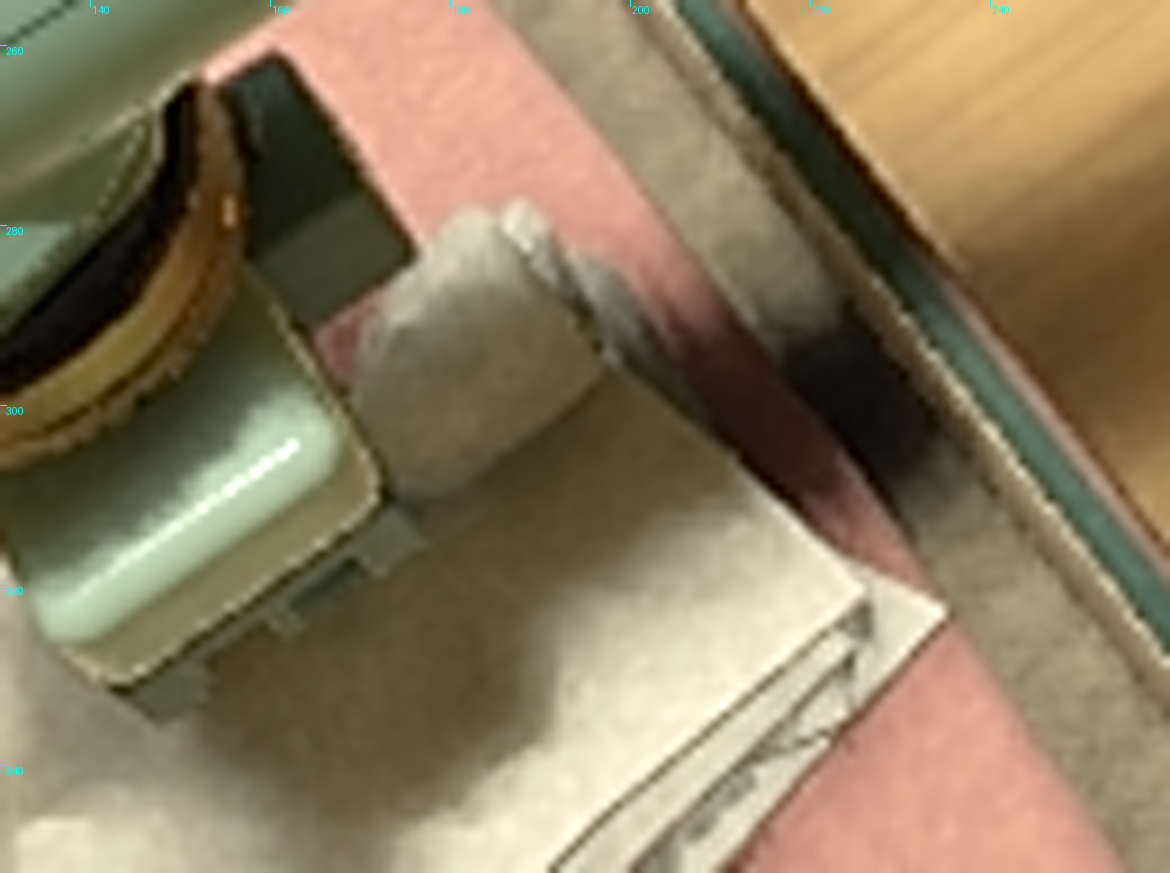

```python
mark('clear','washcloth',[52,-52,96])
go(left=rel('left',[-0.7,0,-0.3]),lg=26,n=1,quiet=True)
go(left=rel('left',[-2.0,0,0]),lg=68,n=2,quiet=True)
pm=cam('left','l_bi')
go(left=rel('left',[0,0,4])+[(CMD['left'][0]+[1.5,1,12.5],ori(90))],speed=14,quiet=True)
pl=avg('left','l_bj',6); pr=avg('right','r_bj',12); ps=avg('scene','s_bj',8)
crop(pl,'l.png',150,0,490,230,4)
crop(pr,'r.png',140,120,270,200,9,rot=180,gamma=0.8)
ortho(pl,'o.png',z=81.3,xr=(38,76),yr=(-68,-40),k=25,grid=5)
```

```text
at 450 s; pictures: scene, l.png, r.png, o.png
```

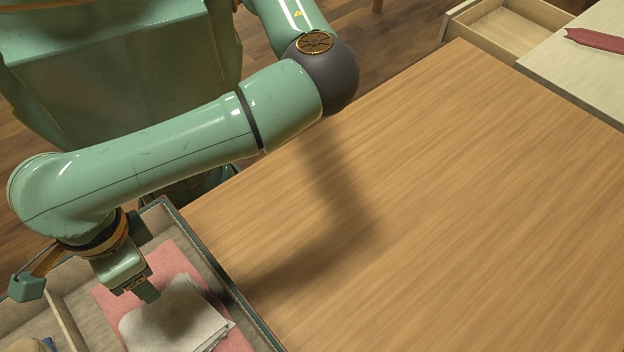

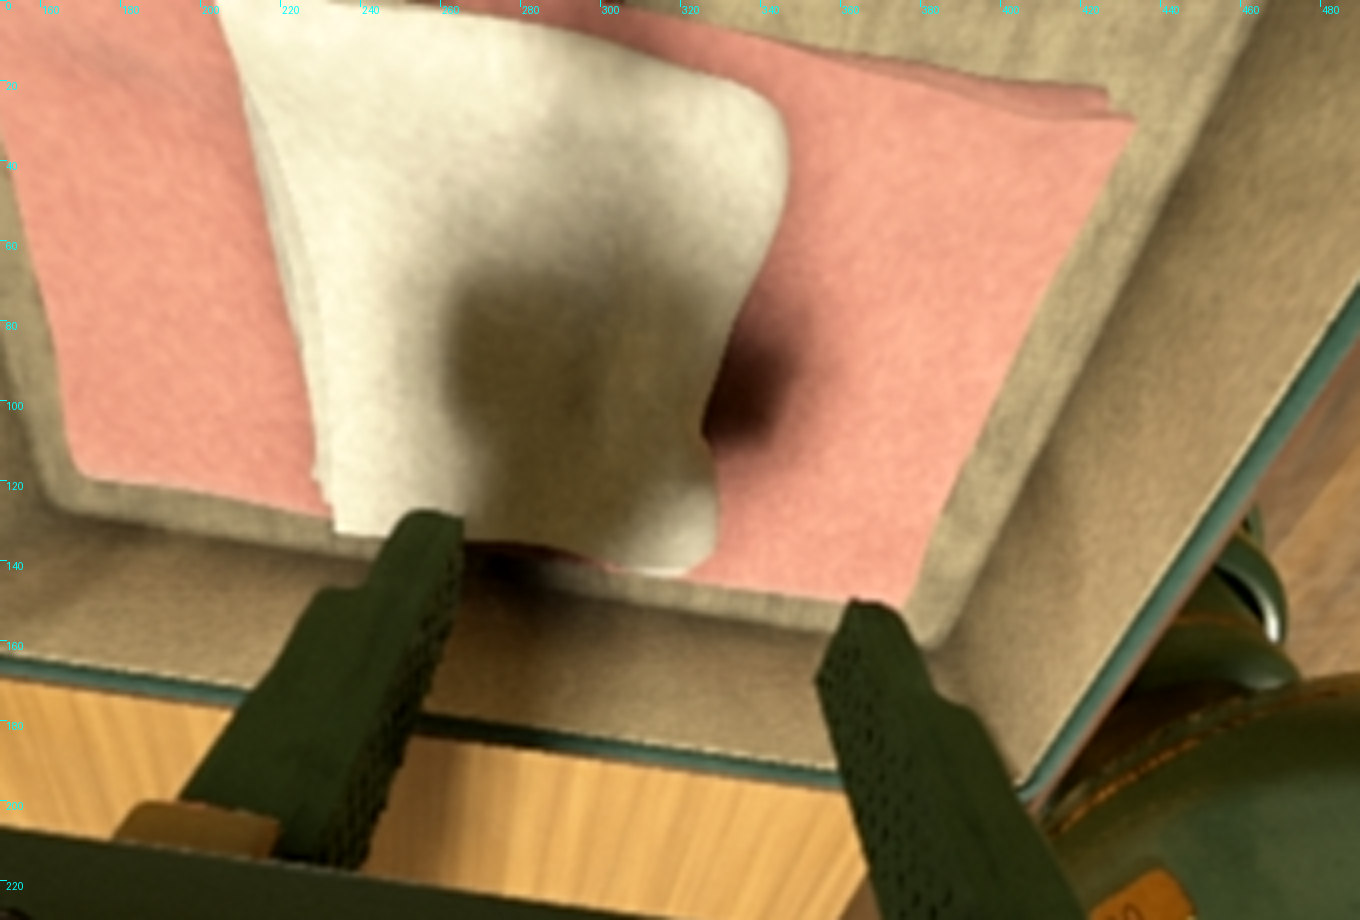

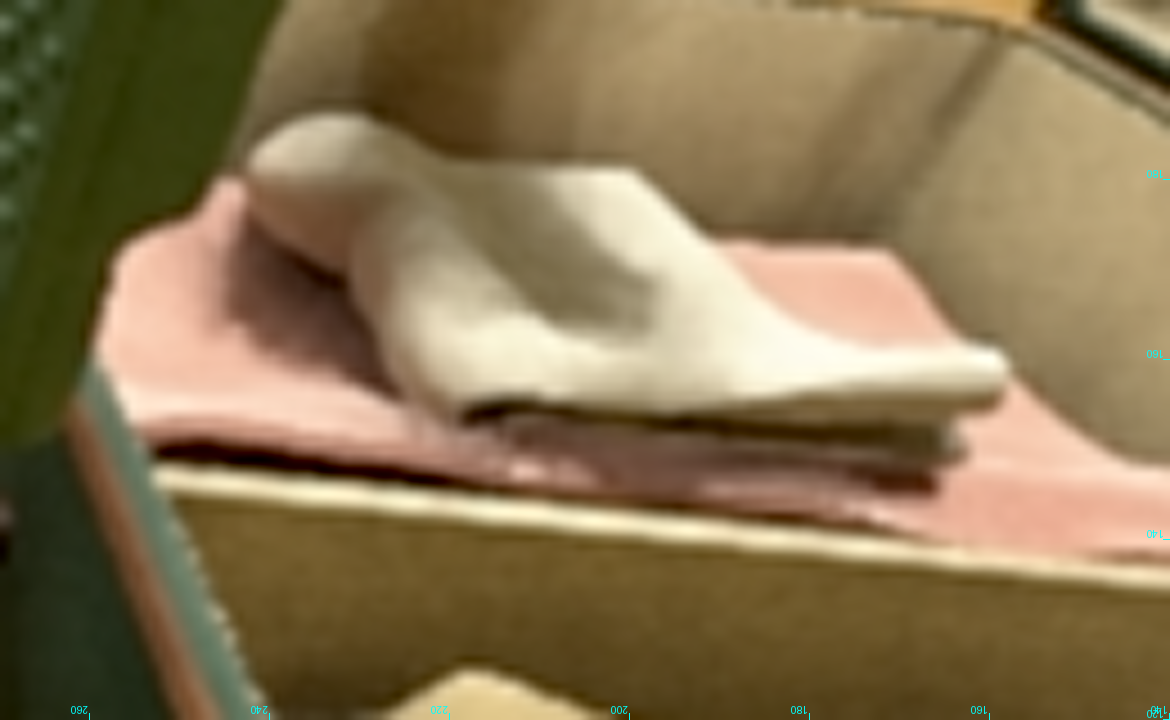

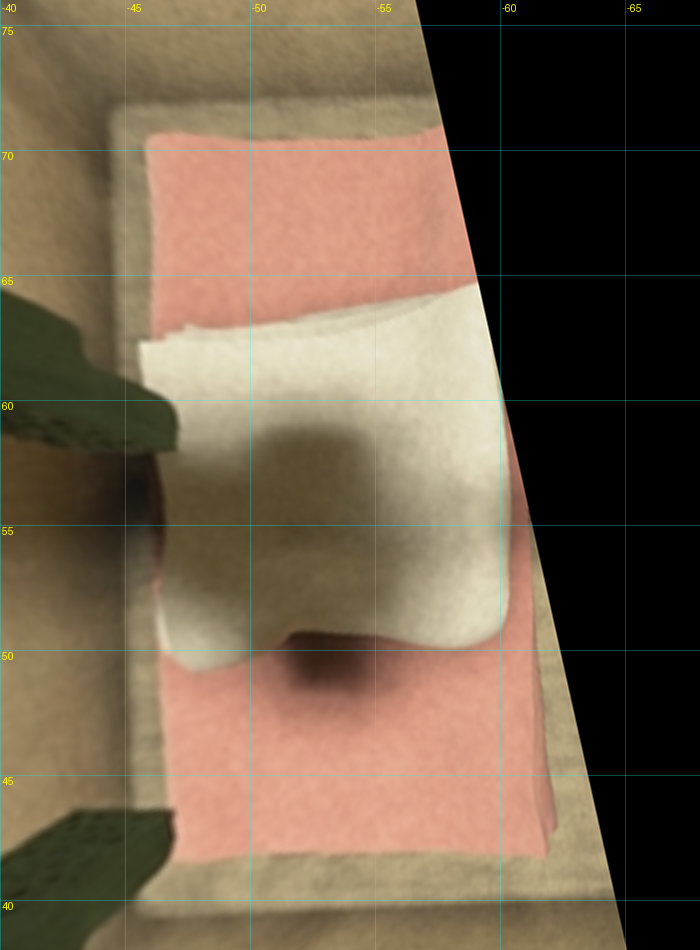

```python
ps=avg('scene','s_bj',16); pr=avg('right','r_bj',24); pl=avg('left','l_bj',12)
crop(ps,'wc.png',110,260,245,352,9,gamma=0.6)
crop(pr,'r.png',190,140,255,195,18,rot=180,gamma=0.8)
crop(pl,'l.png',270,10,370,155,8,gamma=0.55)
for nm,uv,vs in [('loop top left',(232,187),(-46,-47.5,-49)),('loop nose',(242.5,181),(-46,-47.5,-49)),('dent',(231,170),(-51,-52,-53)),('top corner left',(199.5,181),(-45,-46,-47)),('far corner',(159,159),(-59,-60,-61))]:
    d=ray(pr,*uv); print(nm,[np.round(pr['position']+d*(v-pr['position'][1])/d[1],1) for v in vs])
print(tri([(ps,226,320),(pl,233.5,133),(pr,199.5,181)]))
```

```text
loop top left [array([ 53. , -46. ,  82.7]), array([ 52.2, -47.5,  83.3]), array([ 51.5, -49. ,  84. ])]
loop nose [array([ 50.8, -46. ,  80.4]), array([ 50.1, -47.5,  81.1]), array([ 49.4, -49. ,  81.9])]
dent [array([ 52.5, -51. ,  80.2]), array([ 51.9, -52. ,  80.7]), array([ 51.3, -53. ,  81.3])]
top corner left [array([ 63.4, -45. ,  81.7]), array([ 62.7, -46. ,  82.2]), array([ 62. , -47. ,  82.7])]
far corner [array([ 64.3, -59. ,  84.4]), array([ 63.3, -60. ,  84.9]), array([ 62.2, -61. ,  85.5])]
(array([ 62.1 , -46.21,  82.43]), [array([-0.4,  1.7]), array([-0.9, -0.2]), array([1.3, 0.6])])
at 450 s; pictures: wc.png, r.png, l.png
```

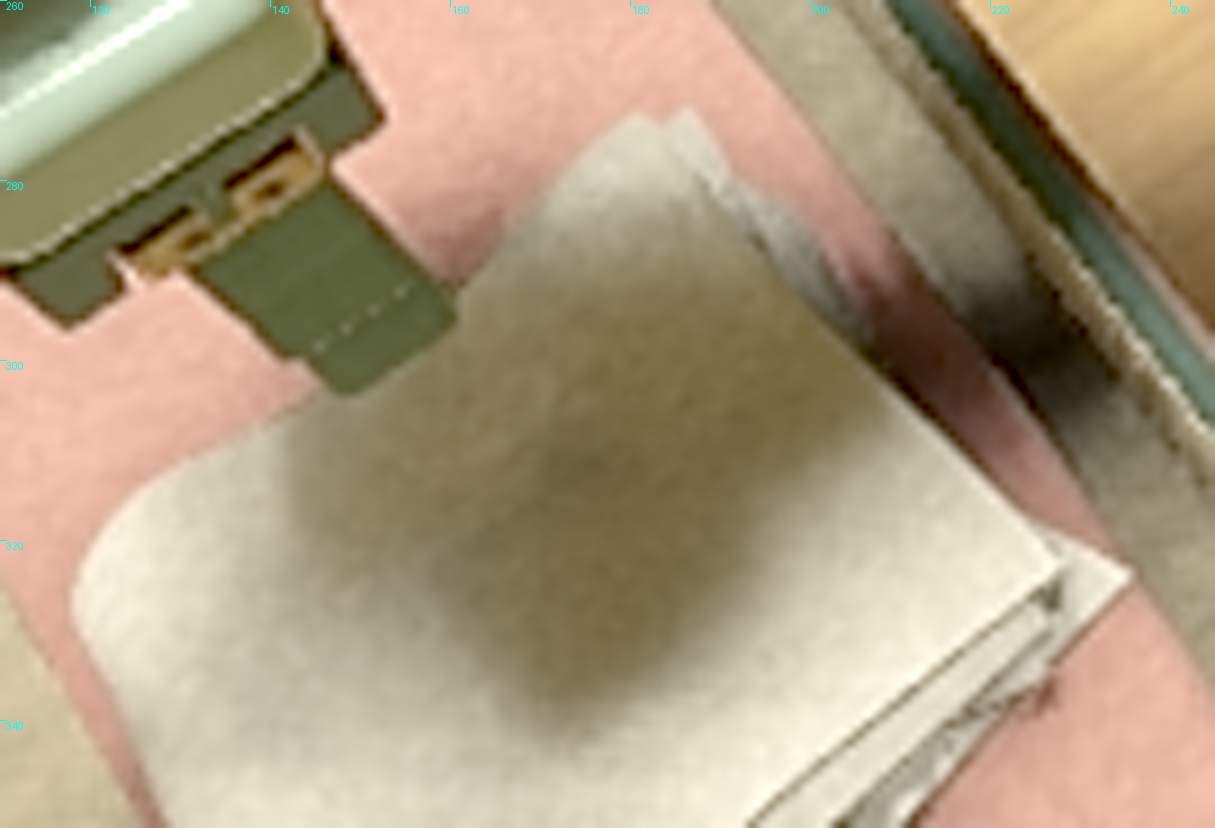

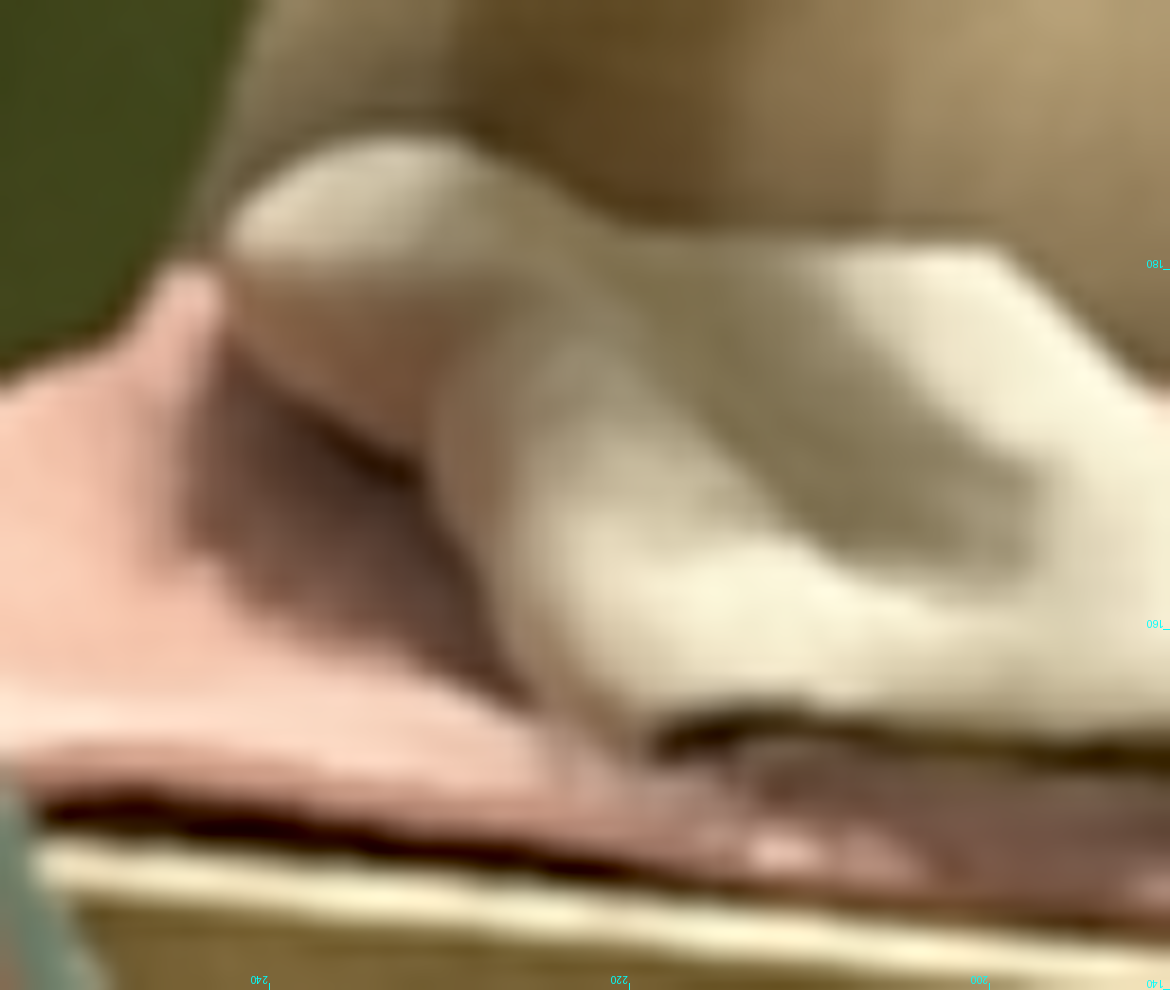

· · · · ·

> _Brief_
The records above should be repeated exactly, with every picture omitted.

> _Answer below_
```python
mark('clear','washcloth',[52,-52,96])
go(left=rel('left',[-0.7,0,-0.3]),lg=26,n=1,quiet=True)
go(left=rel('left',[-2.0,0,0]),lg=68,n=2,quiet=True)
pm=cam('left','l_bi')
go(left=rel('left',[0,0,4])+[(CMD['left'][0]+[1.5,1,12.5],ori(90))],speed=14,quiet=True)
pl=avg('left','l_bj',6); pr=avg('right','r_bj',12); ps=avg('scene','s_bj',8)
crop(pl,'l.png',150,0,490,230,4)
crop(pr,'r.png',140,120,270,200,9,rot=180,gamma=0.8)
ortho(pl,'o.png',z=81.3,xr=(38,76),yr=(-68,-40),k=25,grid=5)
```

```text
at 450 s; pictures: scene, l.png, r.png, o.png
```





```python
ps=avg('scene','s_bj',16); pr=avg('right','r_bj',24); pl=avg('left','l_bj',12)
crop(ps,'wc.png',110,260,245,352,9,gamma=0.6)
crop(pr,'r.png',190,140,255,195,18,rot=180,gamma=0.8)
crop(pl,'l.png',270,10,370,155,8,gamma=0.55)
for nm,uv,vs in [('loop top left',(232,187),(-46,-47.5,-49)),('loop nose',(242.5,181),(-46,-47.5,-49)),('dent',(231,170),(-51,-52,-53)),('top corner left',(199.5,181),(-45,-46,-47)),('far corner',(159,159),(-59,-60,-61))]:
    d=ray(pr,*uv); print(nm,[np.round(pr['position']+d*(v-pr['position'][1])/d[1],1) for v in vs])
print(tri([(ps,226,320),(pl,233.5,133),(pr,199.5,181)]))
```

```text
loop top left [array([ 53. , -46. ,  82.7]), array([ 52.2, -47.5,  83.3]), array([ 51.5, -49. ,  84. ])]
loop nose [array([ 50.8, -46. ,  80.4]), array([ 50.1, -47.5,  81.1]), array([ 49.4, -49. ,  81.9])]
dent [array([ 52.5, -51. ,  80.2]), array([ 51.9, -52. ,  80.7]), array([ 51.3, -53. ,  81.3])]
top corner left [array([ 63.4, -45. ,  81.7]), array([ 62.7, -46. ,  82.2]), array([ 62. , -47. ,  82.7])]
far corner [array([ 64.3, -59. ,  84.4]), array([ 63.3, -60. ,  84.9]), array([ 62.2, -61. ,  85.5])]
(array([ 62.1 , -46.21,  82.43]), [array([-0.4,  1.7]), array([-0.9, -0.2]), array([1.3, 0.6])])
at 450 s; pictures: wc.png, r.png, l.png
```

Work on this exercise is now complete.